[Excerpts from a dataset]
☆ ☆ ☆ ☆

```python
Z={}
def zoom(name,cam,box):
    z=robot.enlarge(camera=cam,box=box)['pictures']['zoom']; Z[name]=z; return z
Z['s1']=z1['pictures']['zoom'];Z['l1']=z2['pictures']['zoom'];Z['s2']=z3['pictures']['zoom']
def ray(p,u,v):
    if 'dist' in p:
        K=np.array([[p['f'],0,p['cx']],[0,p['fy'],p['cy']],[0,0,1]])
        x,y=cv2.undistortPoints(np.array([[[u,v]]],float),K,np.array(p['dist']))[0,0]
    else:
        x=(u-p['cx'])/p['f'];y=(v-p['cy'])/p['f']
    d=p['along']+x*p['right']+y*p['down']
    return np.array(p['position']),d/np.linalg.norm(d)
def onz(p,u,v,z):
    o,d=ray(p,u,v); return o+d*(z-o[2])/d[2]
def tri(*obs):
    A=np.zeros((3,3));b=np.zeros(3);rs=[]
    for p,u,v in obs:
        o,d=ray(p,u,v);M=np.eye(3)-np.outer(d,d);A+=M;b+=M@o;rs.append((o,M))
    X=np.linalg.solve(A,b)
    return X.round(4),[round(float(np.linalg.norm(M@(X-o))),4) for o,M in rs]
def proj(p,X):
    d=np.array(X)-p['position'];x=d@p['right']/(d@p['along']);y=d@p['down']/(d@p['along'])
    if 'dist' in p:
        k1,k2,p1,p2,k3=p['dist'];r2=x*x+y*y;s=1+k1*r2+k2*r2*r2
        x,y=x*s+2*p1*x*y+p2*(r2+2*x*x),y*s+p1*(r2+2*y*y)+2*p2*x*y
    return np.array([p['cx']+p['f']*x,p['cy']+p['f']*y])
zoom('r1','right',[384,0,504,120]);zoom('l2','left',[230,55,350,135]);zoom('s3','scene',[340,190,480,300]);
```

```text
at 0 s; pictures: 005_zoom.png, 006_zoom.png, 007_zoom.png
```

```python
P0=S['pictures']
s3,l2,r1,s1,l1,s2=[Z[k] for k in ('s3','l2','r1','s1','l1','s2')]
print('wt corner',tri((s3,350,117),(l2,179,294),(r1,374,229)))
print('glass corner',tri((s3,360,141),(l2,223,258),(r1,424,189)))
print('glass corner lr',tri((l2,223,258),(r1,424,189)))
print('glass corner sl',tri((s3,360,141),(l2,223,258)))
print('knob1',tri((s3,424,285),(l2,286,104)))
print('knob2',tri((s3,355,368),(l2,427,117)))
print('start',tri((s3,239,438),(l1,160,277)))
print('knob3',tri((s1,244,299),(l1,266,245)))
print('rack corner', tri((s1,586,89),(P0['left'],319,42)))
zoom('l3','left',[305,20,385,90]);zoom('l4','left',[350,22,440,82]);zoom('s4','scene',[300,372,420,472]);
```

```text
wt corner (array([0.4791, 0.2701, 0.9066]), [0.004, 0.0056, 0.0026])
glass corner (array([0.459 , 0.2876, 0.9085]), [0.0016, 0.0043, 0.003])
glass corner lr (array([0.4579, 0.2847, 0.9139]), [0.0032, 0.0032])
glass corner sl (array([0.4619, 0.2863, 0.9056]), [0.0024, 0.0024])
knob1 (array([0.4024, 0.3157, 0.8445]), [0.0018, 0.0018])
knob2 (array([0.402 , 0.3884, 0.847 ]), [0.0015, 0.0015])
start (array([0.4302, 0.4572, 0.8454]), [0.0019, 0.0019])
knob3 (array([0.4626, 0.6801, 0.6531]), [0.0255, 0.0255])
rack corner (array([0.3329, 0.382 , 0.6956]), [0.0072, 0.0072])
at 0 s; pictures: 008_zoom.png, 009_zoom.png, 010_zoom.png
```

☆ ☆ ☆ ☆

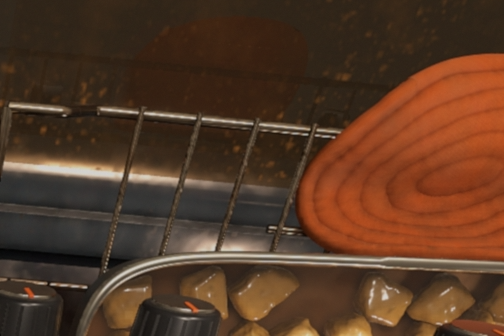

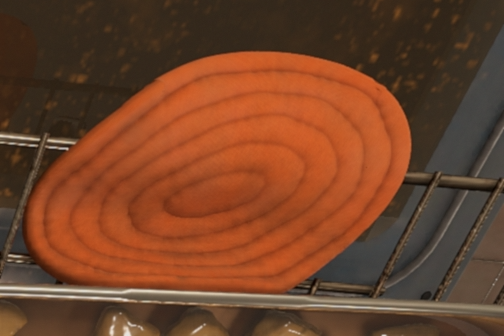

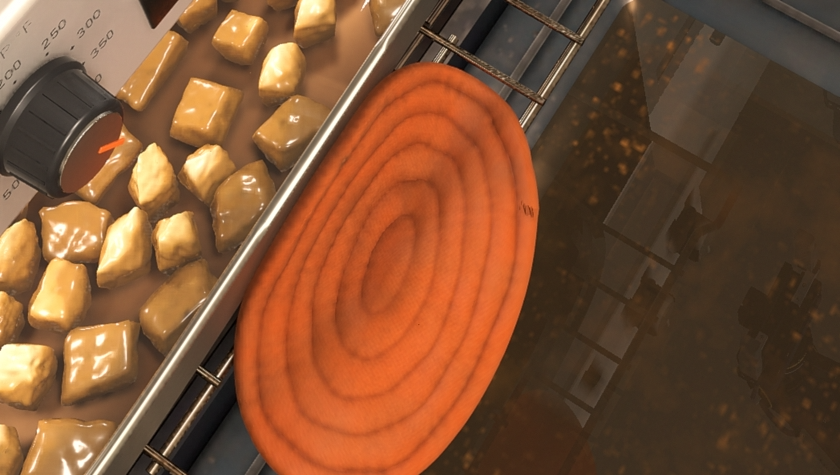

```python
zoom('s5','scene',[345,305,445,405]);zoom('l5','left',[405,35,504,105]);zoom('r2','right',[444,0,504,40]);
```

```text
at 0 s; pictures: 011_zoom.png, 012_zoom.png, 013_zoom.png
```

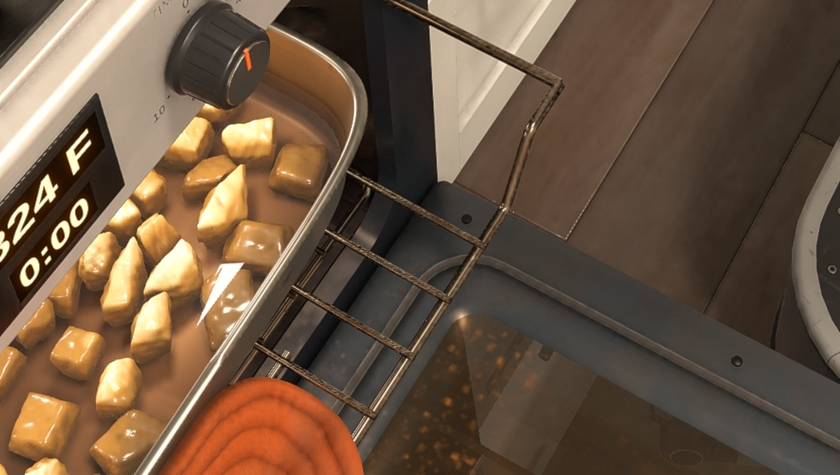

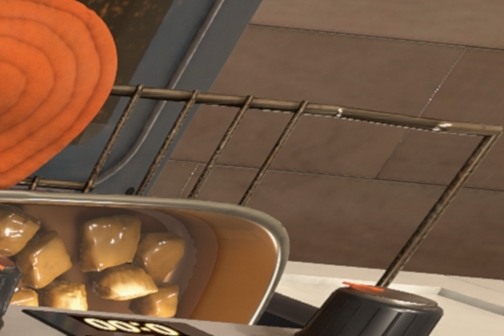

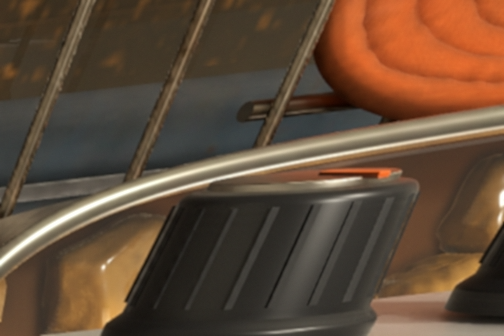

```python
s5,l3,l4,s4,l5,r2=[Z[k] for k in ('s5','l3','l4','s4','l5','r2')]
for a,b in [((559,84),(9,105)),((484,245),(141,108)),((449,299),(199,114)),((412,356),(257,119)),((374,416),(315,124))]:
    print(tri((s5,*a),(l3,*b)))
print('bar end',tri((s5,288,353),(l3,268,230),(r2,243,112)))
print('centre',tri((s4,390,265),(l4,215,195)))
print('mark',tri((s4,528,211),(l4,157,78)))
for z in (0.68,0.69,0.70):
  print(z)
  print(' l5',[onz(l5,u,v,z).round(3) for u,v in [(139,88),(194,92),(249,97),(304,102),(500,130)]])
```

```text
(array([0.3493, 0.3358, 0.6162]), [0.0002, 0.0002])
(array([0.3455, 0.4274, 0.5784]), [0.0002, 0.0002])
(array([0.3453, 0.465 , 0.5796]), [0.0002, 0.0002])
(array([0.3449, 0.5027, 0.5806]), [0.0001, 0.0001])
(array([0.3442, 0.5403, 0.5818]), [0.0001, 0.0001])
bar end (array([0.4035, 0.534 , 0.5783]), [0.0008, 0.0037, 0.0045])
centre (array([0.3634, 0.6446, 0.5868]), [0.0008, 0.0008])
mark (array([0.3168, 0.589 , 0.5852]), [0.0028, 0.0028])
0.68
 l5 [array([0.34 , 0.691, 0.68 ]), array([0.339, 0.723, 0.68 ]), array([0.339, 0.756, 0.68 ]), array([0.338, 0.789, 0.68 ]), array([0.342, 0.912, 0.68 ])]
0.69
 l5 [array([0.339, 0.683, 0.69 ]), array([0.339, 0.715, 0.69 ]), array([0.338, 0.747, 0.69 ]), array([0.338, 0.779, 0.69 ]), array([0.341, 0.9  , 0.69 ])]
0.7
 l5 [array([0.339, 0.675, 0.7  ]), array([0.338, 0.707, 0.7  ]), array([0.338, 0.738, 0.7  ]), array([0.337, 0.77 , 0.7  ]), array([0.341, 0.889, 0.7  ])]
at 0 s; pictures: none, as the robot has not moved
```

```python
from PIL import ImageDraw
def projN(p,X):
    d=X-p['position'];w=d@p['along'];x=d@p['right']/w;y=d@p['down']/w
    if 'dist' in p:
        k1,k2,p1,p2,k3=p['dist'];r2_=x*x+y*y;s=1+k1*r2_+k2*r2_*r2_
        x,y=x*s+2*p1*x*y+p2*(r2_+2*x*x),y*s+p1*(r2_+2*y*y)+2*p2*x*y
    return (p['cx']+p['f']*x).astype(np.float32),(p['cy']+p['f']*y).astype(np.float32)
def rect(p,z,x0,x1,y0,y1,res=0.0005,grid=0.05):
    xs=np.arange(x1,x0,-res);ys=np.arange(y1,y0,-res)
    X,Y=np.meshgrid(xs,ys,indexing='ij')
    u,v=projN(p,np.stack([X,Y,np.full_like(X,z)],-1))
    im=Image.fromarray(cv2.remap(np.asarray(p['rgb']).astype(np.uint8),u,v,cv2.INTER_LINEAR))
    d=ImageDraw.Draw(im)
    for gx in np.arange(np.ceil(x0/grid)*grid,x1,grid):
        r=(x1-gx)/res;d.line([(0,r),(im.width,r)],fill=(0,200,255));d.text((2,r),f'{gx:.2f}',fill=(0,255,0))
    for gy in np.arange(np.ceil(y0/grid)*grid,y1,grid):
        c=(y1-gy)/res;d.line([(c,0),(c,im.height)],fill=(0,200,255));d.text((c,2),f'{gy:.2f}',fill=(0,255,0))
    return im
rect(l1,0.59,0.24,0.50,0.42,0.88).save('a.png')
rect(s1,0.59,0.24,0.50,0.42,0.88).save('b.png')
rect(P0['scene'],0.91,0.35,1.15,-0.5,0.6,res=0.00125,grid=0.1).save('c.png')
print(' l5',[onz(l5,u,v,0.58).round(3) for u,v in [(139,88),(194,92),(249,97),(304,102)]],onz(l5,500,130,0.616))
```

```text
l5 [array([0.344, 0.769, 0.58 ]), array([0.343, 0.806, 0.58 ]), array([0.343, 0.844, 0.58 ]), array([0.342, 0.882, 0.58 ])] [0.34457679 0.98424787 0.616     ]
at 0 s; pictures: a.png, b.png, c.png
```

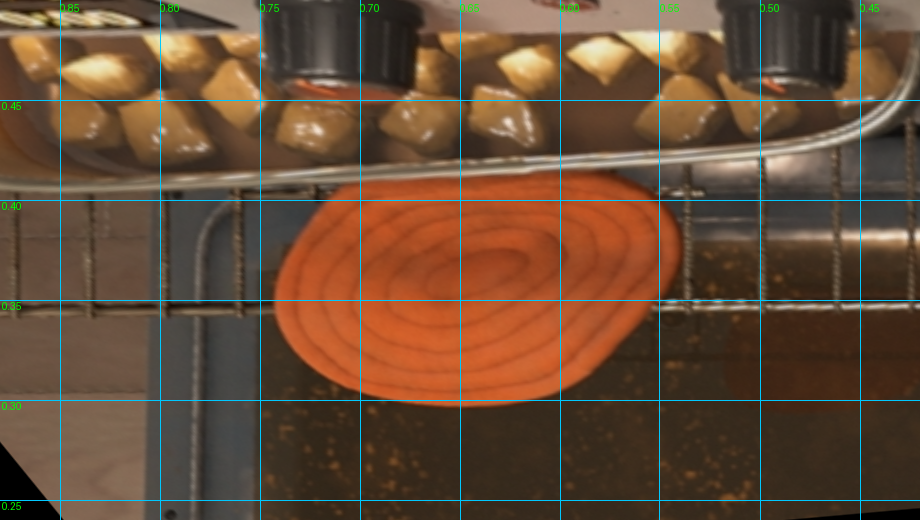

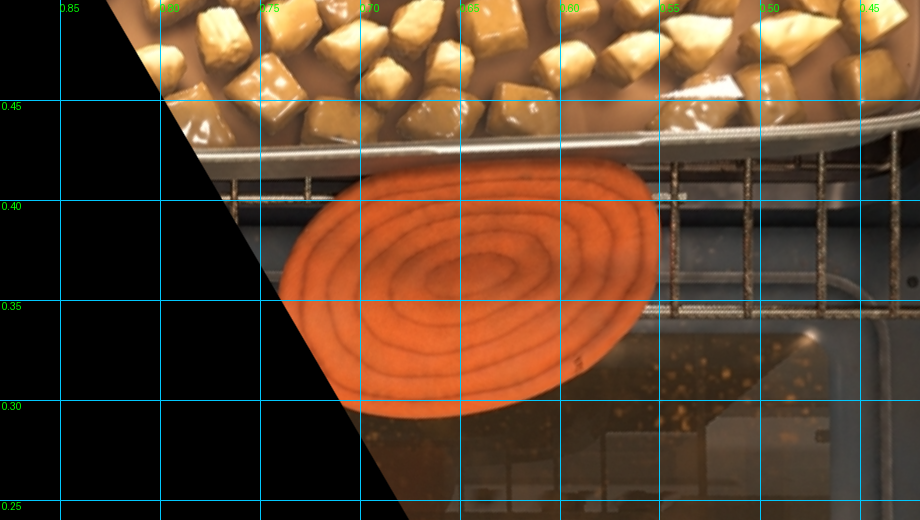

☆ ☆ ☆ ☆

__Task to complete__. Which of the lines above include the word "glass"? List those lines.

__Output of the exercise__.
print('glass corner',tri((s3,360,141),(l2,223,258),(r1,424,189)))
print('glass corner lr',tri((l2,223,258),(r1,424,189)))
print('glass corner sl',tri((s3,360,141),(l2,223,258)))
glass corner (array([0.459 , 0.2876, 0.9085]), [0.0016, 0.0043, 0.003])
glass corner lr (array([0.4579, 0.2847, 0.9139]), [0.0032, 0.0032])
glass corner sl (array([0.4619, 0.2863, 0.9056]), [0.0024, 0.0024])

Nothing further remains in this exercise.